In 1782, while Chao Phraya Chakri was away fighting in Cambodia, a group of military rebels staged a coup d'état, forcibly removing King Taksin from the throne. Upon his return to Siam, Chao Phraya Chakri quashed the rebellion and proclaimed himself King.
Chao Phraya Chakri became the founder and first monarch of the House of Chakri, which remains the ruling royal house of the Thai Kingdom to this day. The name of a Siamese king was and continues to be considered sacred and therefore is never spoken. When the ex-military leader took the throne, he did not give himself a royal name, only being referred to as ‘Phan Din Ton' meaning ‘The First Kingdom'. It was the King's grandson, King Jessadabodindra (Rama III), who posthumously awarded him the title with which he is referred to today: Buddha Yodfa Chulaloke. And although the name Rama (taken from the Hindu god Rama) had been previously linked to the Siamese monarchy, it wasn't until the reign of King Vajiravudh (Rama VI, 1910 - 1925) that the practice of using the name Rama for the Chakri Kings was first introduced.

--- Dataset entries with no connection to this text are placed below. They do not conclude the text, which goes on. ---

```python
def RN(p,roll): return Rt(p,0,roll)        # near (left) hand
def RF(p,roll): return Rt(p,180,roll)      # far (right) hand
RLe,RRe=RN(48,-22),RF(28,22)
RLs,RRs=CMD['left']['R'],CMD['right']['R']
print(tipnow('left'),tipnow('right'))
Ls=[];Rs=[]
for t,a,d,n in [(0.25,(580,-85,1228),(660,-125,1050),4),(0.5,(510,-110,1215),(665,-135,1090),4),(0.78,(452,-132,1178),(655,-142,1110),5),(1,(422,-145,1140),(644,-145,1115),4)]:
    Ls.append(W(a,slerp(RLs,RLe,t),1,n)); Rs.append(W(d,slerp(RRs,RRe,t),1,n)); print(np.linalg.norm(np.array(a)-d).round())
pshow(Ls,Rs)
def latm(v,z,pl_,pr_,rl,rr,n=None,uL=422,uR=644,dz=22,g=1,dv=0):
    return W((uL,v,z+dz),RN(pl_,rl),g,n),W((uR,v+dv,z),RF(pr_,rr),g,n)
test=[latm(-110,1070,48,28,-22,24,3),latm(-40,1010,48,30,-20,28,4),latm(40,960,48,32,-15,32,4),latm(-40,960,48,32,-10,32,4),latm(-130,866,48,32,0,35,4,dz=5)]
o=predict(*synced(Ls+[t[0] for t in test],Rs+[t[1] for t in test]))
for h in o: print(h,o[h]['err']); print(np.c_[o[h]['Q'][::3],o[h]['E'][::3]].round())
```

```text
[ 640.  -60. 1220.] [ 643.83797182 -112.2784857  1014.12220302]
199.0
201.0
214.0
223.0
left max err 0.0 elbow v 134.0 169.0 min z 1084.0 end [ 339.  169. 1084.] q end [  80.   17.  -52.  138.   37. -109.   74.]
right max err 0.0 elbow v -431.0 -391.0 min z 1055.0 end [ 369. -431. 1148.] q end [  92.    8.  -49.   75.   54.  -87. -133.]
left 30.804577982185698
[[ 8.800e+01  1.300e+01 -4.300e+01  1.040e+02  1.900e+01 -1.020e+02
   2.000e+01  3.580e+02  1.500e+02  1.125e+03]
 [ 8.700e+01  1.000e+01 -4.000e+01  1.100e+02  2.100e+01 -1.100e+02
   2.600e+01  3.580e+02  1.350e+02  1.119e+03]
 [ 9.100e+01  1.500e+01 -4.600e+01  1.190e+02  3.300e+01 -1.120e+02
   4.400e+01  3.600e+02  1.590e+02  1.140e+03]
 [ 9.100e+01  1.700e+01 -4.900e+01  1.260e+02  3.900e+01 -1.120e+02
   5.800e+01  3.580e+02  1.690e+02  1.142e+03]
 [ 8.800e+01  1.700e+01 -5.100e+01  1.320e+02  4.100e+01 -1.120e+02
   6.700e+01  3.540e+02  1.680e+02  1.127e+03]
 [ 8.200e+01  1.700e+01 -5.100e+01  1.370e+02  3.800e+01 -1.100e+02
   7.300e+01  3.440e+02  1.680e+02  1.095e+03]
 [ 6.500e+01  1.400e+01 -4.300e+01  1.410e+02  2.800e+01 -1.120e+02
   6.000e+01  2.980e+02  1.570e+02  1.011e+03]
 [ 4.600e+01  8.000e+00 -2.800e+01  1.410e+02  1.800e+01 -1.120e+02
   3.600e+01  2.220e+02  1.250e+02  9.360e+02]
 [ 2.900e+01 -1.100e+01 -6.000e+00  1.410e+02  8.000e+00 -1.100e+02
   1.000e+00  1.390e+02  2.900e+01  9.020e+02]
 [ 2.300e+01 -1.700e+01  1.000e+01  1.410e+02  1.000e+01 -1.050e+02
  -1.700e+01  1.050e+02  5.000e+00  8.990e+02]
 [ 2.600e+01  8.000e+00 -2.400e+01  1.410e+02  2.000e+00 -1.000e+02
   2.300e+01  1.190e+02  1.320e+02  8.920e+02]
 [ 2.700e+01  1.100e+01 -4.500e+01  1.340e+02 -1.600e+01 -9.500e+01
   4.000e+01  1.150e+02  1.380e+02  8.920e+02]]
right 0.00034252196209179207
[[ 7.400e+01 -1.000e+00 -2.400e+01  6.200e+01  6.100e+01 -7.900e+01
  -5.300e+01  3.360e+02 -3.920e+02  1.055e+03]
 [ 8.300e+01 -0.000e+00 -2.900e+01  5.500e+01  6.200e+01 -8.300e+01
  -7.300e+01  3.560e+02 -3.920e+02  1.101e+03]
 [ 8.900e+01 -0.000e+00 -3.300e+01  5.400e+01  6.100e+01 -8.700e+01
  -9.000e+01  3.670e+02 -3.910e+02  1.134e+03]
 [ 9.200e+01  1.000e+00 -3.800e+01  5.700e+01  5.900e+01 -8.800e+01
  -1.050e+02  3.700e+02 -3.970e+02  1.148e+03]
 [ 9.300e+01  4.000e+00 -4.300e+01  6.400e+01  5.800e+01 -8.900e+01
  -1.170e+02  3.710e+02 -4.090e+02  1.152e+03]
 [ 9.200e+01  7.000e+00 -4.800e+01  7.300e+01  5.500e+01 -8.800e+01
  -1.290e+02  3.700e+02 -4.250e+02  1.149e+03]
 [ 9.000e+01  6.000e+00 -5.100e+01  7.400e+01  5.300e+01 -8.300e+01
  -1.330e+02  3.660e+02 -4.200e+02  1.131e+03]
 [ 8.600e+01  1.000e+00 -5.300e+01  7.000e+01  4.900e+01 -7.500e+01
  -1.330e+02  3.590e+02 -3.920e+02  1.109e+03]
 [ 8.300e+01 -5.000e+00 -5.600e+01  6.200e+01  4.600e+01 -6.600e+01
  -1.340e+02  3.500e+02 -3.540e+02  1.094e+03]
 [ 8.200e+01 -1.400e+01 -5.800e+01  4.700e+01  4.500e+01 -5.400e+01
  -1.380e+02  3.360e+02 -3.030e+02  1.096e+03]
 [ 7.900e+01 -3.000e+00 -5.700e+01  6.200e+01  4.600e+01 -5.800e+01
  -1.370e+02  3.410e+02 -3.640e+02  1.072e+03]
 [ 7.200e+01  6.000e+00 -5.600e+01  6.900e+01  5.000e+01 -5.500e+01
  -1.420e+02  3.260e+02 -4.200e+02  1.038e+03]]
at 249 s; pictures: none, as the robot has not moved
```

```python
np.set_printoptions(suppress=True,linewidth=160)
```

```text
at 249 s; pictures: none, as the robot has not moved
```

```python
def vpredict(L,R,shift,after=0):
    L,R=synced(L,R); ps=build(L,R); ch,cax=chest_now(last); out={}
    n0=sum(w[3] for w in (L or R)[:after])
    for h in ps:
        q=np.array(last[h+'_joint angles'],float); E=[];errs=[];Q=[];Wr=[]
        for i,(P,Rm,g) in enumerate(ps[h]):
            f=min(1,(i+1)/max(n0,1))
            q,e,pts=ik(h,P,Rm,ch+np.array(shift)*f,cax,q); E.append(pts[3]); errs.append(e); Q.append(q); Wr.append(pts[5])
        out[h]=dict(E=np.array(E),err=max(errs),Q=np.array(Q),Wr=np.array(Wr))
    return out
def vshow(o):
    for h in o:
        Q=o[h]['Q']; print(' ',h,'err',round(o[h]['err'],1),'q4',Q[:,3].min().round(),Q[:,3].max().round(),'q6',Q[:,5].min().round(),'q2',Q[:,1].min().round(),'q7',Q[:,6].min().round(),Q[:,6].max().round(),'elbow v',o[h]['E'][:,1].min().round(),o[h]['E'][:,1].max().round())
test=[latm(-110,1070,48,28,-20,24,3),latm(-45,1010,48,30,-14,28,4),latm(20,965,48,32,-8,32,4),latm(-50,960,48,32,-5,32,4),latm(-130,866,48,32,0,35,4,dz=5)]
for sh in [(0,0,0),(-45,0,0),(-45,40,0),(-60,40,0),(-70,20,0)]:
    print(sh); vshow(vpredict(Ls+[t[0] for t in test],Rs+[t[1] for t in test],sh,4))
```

Following his coronation, the new King moved the country's capital from Thonburi to an area on the other side of the Chao Phraya River, which he called ‘Rattanakosin' (known as Bangkok today). There, His Majesty set about salvaging or replacing any important literary works that had been lost in the chaos after the Burmese sacked Ayutthaya in 1767. Many Thai translations of ancient Pali, Sanskrit and important Buddhist texts had been destroyed during the fighting. Nine out of ten of the countries law books were also either destroyed or missing. The King commissioned replacements for the lost translations and set about revising the laws of the kingdom, creating the ‘Laws of the Three Seals'. He also wrote a Thai, Buddhist version of the Ramayana epic called the Ramakien. It remains the only known complete version of the story in existence.
Under the King's reign Siam fought many territorial battles against the neighboring countries of Vietnam, Cambodia and Burma. With the successful defeat of her enemies the Kingdom's territory expanded much further and wider than it had ever done before.
In 1809, after a short illness, the King passed away. He was succeeded by his eldest son.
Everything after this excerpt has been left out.